The significance of the revival of this type of historical theorising regarding the rise and fall of nations increases when we realise that Spengler's ideas system served as the “ideological vindication” (if we may use the expression) for the notions of Western civilisational hegemony and American exceptionalism espoused by Francis Fukuyama in his theory of the “End of History”. Fukuyama had famously held that democratic capitalism was the crown of humanity and the pinnacle of history. Therefore, as we watch capitalism writhing in its worst crisis ever in its 200 year history, and we see how democracy fused with exorbitant campaign funding loses its essential meaning, we can understand the sudden rise in the popularity among Western thinkers of Spengler's prediction of the US and West's immanent demise.
It was due to his awareness of the importance of Spengler's postulations that Samuel Huntington rejected the term “universal civilisation”. Both thinkers believed that history told the story of a succession of civilisations, each distinguished by a unique culture that it sought to spread — and that spread in fact — before the civilisation declined. It is precisely because each civilisation is different and unique that there cannot arise and persist such a thing as a universal civilisation.

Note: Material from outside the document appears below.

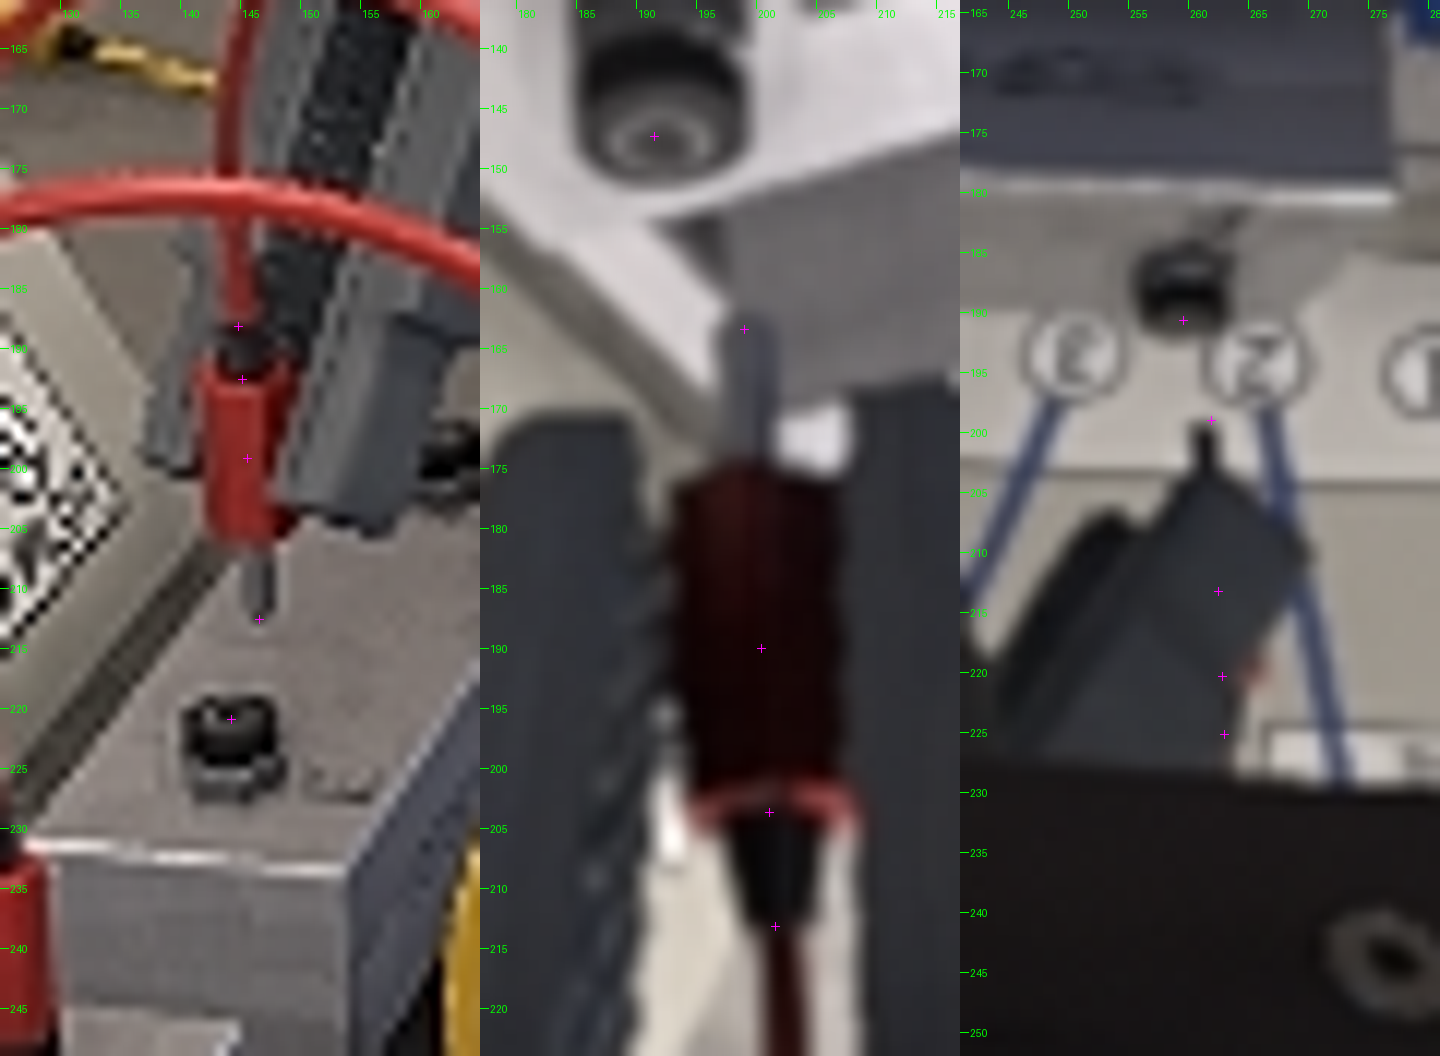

The Spengler model of civilisational cycles predicts, among other things, declining birth rates as each major civilisation approaches its end. It also predicts the evanescence of folk customs and traditions and the spread of megalopolises that are cosmopolitan in substance and composition, the rise of women's movements, and the adoption by the poor and lay classes of the aspirations of the elites.
The debates over such ideas in the US are intense and often heated. It is little wonder as the issue has to do with the future of the US and, to some, the future of the West as a whole. It would be mistaken to imagine that a controversy of this nature does not have an impact on US foreign policy design or on the future of Washington's relations with the rest of the countries in the West and its relations with us.

The writer is a political analyst and director of the Arab Centre for Development and Futuristic Research.